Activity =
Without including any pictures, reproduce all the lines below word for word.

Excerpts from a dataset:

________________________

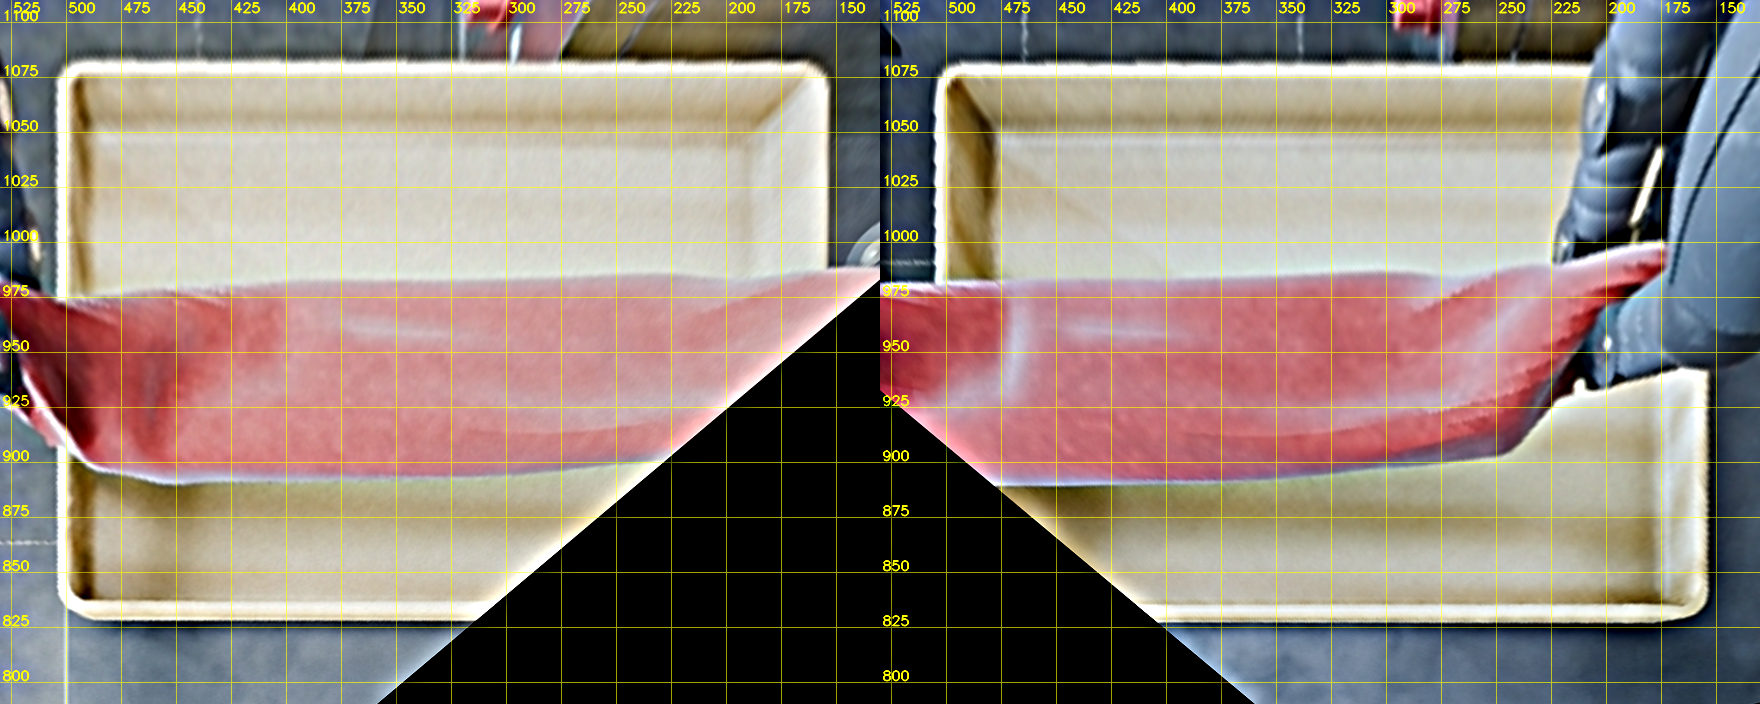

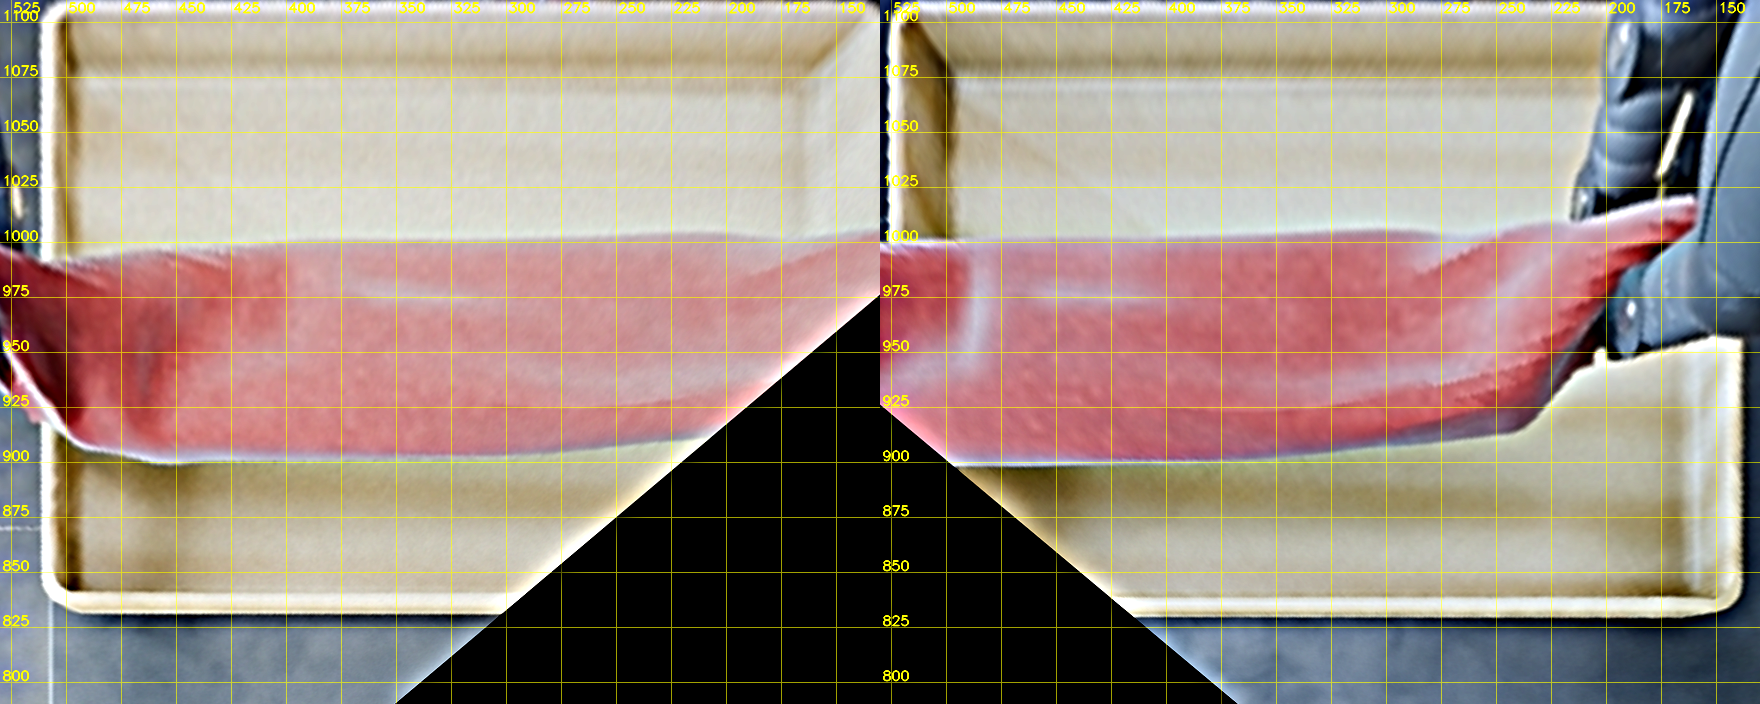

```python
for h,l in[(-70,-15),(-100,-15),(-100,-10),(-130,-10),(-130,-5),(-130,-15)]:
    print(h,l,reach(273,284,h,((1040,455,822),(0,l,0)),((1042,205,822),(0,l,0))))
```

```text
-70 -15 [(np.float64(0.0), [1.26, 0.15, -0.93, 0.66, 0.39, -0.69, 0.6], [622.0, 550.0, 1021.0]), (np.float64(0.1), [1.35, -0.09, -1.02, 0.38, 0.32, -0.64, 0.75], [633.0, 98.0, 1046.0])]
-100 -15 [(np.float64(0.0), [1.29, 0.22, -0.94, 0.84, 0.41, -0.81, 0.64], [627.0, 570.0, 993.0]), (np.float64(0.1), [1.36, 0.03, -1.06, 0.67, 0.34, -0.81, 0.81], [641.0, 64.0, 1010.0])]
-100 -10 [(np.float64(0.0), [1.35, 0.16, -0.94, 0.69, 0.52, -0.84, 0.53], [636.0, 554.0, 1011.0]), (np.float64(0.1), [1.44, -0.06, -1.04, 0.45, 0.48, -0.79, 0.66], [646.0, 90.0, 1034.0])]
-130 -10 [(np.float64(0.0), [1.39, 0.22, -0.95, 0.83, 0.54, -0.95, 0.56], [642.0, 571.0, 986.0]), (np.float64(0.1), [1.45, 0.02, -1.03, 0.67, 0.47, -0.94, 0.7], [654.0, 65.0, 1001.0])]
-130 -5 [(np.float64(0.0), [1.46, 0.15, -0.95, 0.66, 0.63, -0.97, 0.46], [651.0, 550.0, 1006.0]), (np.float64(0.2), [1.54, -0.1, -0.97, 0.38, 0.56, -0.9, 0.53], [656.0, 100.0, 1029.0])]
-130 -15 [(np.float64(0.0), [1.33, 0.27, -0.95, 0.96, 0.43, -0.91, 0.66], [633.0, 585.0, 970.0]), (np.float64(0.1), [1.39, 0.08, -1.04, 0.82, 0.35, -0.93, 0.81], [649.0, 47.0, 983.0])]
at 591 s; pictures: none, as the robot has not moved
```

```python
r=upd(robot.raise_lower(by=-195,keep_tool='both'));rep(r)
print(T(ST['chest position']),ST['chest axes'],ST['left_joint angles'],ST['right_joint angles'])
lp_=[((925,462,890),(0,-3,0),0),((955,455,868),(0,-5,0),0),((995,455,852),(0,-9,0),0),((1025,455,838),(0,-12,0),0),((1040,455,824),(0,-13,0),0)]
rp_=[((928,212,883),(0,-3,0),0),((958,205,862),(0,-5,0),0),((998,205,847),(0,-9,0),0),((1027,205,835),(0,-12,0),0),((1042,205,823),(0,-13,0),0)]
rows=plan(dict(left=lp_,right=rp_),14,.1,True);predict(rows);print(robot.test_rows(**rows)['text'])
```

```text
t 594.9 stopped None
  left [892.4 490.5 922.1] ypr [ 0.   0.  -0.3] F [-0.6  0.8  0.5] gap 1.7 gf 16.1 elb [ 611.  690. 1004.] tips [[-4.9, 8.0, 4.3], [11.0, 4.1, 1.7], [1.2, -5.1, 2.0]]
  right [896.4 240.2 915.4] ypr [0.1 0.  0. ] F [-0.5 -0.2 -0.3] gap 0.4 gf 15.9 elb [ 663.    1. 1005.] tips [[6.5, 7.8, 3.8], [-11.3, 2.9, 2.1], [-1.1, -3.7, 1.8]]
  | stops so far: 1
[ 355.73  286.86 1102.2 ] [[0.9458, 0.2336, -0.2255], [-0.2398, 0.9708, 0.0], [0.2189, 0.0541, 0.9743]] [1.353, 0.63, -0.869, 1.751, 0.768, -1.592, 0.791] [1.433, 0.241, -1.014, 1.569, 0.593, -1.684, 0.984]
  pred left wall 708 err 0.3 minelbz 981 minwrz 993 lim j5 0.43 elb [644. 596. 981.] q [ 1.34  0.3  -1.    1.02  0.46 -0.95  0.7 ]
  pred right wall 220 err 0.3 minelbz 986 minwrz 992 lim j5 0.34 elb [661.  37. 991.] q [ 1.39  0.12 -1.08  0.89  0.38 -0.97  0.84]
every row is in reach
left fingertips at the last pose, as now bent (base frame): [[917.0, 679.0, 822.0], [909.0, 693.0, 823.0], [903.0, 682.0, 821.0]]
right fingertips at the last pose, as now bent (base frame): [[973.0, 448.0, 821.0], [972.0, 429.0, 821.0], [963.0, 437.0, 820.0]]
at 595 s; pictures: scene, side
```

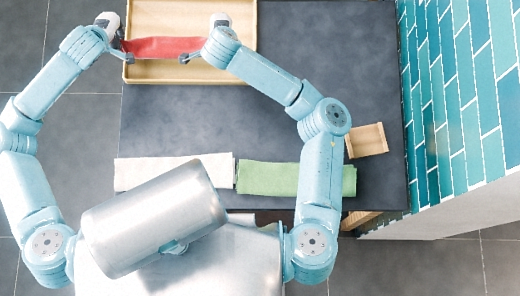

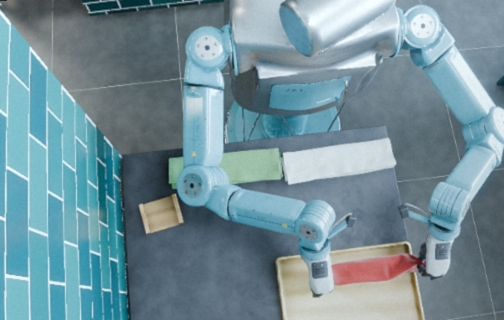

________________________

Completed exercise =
```python
for h,l in[(-70,-15),(-100,-15),(-100,-10),(-130,-10),(-130,-5),(-130,-15)]:
    print(h,l,reach(273,284,h,((1040,455,822),(0,l,0)),((1042,205,822),(0,l,0))))
```

```text
-70 -15 [(np.float64(0.0), [1.26, 0.15, -0.93, 0.66, 0.39, -0.69, 0.6], [622.0, 550.0, 1021.0]), (np.float64(0.1), [1.35, -0.09, -1.02, 0.38, 0.32, -0.64, 0.75], [633.0, 98.0, 1046.0])]
-100 -15 [(np.float64(0.0), [1.29, 0.22, -0.94, 0.84, 0.41, -0.81, 0.64], [627.0, 570.0, 993.0]), (np.float64(0.1), [1.36, 0.03, -1.06, 0.67, 0.34, -0.81, 0.81], [641.0, 64.0, 1010.0])]
-100 -10 [(np.float64(0.0), [1.35, 0.16, -0.94, 0.69, 0.52, -0.84, 0.53], [636.0, 554.0, 1011.0]), (np.float64(0.1), [1.44, -0.06, -1.04, 0.45, 0.48, -0.79, 0.66], [646.0, 90.0, 1034.0])]
-130 -10 [(np.float64(0.0), [1.39, 0.22, -0.95, 0.83, 0.54, -0.95, 0.56], [642.0, 571.0, 986.0]), (np.float64(0.1), [1.45, 0.02, -1.03, 0.67, 0.47, -0.94, 0.7], [654.0, 65.0, 1001.0])]
-130 -5 [(np.float64(0.0), [1.46, 0.15, -0.95, 0.66, 0.63, -0.97, 0.46], [651.0, 550.0, 1006.0]), (np.float64(0.2), [1.54, -0.1, -0.97, 0.38, 0.56, -0.9, 0.53], [656.0, 100.0, 1029.0])]
-130 -15 [(np.float64(0.0), [1.33, 0.27, -0.95, 0.96, 0.43, -0.91, 0.66], [633.0, 585.0, 970.0]), (np.float64(0.1), [1.39, 0.08, -1.04, 0.82, 0.35, -0.93, 0.81], [649.0, 47.0, 983.0])]
at 591 s; pictures: none, as the robot has not moved
```

```python
r=upd(robot.raise_lower(by=-195,keep_tool='both'));rep(r)
print(T(ST['chest position']),ST['chest axes'],ST['left_joint angles'],ST['right_joint angles'])
lp_=[((925,462,890),(0,-3,0),0),((955,455,868),(0,-5,0),0),((995,455,852),(0,-9,0),0),((1025,455,838),(0,-12,0),0),((1040,455,824),(0,-13,0),0)]
rp_=[((928,212,883),(0,-3,0),0),((958,205,862),(0,-5,0),0),((998,205,847),(0,-9,0),0),((1027,205,835),(0,-12,0),0),((1042,205,823),(0,-13,0),0)]
rows=plan(dict(left=lp_,right=rp_),14,.1,True);predict(rows);print(robot.test_rows(**rows)['text'])
```

```text
t 594.9 stopped None
  left [892.4 490.5 922.1] ypr [ 0.   0.  -0.3] F [-0.6  0.8  0.5] gap 1.7 gf 16.1 elb [ 611.  690. 1004.] tips [[-4.9, 8.0, 4.3], [11.0, 4.1, 1.7], [1.2, -5.1, 2.0]]
  right [896.4 240.2 915.4] ypr [0.1 0.  0. ] F [-0.5 -0.2 -0.3] gap 0.4 gf 15.9 elb [ 663.    1. 1005.] tips [[6.5, 7.8, 3.8], [-11.3, 2.9, 2.1], [-1.1, -3.7, 1.8]]
  | stops so far: 1
[ 355.73  286.86 1102.2 ] [[0.9458, 0.2336, -0.2255], [-0.2398, 0.9708, 0.0], [0.2189, 0.0541, 0.9743]] [1.353, 0.63, -0.869, 1.751, 0.768, -1.592, 0.791] [1.433, 0.241, -1.014, 1.569, 0.593, -1.684, 0.984]
  pred left wall 708 err 0.3 minelbz 981 minwrz 993 lim j5 0.43 elb [644. 596. 981.] q [ 1.34  0.3  -1.    1.02  0.46 -0.95  0.7 ]
  pred right wall 220 err 0.3 minelbz 986 minwrz 992 lim j5 0.34 elb [661.  37. 991.] q [ 1.39  0.12 -1.08  0.89  0.38 -0.97  0.84]
every row is in reach
left fingertips at the last pose, as now bent (base frame): [[917.0, 679.0, 822.0], [909.0, 693.0, 823.0], [903.0, 682.0, 821.0]]
right fingertips at the last pose, as now bent (base frame): [[973.0, 448.0, 821.0], [972.0, 429.0, 821.0], [963.0, 437.0, 820.0]]
at 595 s; pictures: scene, side
```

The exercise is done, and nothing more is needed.